Zontaºhar laughed, Deva-style. “They’re not going to believe it. I think they know already about the Gaters from Land, but the humans will be a shock.”
The trio of emissaries pulled out their Silvergates and squeezed for activation, bringing the gates to open mode. One of the gates showed up some kind of room, and one of the Deva hiccuped and moved away from the gate, letting it revert to blackness.
“At least I assume you will not have Setup this time,” Zontaºhar commented. He and the rest of the Deva barfly team wouldn’t have missed that for all the riches of the world.
“I hope so,” Varmatan, the other winner, said. “If I lose over two years of progression…”
Quandocor laughed.
“Maybe you switch builds. A different build on every world.”
“Or maybe it’s like Earth. You don’t get one on World,” Varmatan countered.
“I hope we have enough of the Interface to use Recall. We should, since we’ll have Gates inside. So, let’s see. All together… On three, on two… on one.”
The three Silvergates dropped on the ground, thumping without any bounce. Berkelyyan goggled.
“What just happened? They bounced back to Earth or what?”
Gamantºhal’s neck slightly stretched in surprise.
“Maybe our gates are incompatible after all,” he mused.
He bent over the ground and picked one of the fallen Silvergates, then jumped back in surprise as the Gate inflated into a black sphere.

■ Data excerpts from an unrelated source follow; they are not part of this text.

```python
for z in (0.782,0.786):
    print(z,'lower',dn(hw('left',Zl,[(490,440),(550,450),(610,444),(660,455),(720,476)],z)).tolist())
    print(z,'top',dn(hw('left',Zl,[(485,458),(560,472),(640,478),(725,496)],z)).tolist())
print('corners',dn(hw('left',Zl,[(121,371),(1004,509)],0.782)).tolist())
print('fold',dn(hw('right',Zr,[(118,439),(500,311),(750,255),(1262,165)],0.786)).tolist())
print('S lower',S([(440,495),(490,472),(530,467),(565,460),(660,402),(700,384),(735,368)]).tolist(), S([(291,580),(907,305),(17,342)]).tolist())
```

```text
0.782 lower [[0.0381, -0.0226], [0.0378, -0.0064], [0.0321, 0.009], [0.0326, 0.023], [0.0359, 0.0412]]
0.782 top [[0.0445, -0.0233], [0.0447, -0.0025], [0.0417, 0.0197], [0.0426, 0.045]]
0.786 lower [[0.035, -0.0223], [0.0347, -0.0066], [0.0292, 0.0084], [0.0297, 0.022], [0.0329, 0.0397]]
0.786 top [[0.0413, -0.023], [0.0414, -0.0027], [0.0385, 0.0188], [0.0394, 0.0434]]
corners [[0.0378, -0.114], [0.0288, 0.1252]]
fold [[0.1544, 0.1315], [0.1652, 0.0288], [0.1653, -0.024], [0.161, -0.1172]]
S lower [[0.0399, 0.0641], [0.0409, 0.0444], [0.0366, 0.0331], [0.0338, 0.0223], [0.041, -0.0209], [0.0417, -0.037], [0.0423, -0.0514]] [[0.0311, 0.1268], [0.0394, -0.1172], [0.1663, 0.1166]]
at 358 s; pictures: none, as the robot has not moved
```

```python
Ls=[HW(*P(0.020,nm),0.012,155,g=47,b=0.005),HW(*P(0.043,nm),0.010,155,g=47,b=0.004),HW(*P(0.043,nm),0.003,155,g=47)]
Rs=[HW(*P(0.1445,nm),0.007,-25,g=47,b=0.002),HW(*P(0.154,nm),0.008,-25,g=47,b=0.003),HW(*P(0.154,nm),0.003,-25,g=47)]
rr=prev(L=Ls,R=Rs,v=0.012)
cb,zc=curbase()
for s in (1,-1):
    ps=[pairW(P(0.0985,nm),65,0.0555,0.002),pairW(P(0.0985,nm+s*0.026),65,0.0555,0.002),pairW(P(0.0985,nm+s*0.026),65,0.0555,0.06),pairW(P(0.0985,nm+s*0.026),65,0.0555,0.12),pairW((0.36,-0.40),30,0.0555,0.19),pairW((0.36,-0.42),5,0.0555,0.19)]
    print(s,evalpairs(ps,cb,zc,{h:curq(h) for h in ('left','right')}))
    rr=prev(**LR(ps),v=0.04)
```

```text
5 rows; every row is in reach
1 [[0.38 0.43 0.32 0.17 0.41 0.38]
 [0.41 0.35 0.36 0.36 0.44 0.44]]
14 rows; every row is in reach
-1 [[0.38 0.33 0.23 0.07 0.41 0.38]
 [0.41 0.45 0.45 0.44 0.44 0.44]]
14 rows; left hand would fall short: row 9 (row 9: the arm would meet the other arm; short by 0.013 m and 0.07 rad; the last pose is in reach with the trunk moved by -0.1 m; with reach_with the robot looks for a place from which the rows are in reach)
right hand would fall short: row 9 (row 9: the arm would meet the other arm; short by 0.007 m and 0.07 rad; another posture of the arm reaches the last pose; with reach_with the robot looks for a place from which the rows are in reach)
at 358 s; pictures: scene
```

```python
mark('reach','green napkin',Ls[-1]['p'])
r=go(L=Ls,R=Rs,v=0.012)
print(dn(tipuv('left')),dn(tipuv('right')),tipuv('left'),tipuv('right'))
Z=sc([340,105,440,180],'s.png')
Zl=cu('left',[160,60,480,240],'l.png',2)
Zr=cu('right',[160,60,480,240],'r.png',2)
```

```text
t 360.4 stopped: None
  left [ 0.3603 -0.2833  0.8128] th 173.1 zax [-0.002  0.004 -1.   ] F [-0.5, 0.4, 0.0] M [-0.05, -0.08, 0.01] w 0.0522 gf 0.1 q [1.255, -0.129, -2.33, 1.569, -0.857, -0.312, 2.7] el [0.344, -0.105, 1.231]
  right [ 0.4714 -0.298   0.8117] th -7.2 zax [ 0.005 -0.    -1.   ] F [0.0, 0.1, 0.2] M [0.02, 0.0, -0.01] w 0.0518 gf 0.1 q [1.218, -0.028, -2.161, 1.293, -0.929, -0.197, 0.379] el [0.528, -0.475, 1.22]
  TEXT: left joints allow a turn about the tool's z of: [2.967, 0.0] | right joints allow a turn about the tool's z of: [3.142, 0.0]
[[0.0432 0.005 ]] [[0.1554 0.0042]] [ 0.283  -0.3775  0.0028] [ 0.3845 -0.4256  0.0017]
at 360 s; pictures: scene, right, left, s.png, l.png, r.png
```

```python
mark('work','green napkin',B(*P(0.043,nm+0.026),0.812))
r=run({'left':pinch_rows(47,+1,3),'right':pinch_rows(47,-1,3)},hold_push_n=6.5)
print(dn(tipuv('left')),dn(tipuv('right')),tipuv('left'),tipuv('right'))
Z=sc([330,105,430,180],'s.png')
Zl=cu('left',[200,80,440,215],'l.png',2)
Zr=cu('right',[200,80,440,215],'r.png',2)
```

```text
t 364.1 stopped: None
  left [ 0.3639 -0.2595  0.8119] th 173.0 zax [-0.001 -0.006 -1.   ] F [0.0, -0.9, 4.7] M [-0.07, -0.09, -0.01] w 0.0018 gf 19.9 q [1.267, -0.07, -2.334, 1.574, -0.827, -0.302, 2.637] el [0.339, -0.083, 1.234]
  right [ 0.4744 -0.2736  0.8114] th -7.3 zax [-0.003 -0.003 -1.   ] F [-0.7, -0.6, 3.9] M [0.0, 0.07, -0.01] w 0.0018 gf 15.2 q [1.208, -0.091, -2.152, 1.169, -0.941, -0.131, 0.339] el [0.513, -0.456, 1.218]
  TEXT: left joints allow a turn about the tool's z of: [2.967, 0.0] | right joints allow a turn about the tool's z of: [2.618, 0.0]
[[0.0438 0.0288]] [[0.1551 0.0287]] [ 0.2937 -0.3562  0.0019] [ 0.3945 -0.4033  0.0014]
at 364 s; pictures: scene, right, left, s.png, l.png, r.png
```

“What the…” Jonkartman exclaimed.
The blackened sphere remained open. Then Berkleyyan swore and approached, and the sphere’s view changed to a slightly sunny view.
“That’s… my courtyard. Back on Earth,” he said.
Gamantºhal’s neck stretched again.
“It’s… your Gate?”
Berkleyyan placed his hand on the sphere without any effect. In the worst case, he might have been swallowed by the “event horizon” of the Silvergates, but it looked like it wasn’t happening, just like Gamantºhal and the original Gates when activated by humans.
“No. But it’s a Silvergate leading back to Earth, like the one I use. I mean, presumably, like the one I’m currently using, even if I don’t hold it.”
He squinted, trying to remember exactly who had been standing where.
“It should be Quandocor’s. When he used the Gate to World… I think his Gate back to Earth got left behind.”
Zontaºhar whistled, a sound similar to a human.
“You can have only one Gate active at a time.”
“Yes, they don’t stack… but if he’s lost his Gate… how is he going to go back?”
Gamantºhal barked in amusement.
“Well, we now have two Gates usable for Earth and one for Nest now. We’ll see when they return, but I think they can use those again.”
Goglas looked at Gamantºhal oddly. She then asked, “Not tempted?”
“What? No. Unless you’ve made preliminary arrangements back on your… Earth, I’d rather not risk being seen as an intruder to be caught and arrested.”
He added, “Still, it suggests that you should be able to allow more people to Earth or Nest. If you can swap Gates, you don’t need people dying.”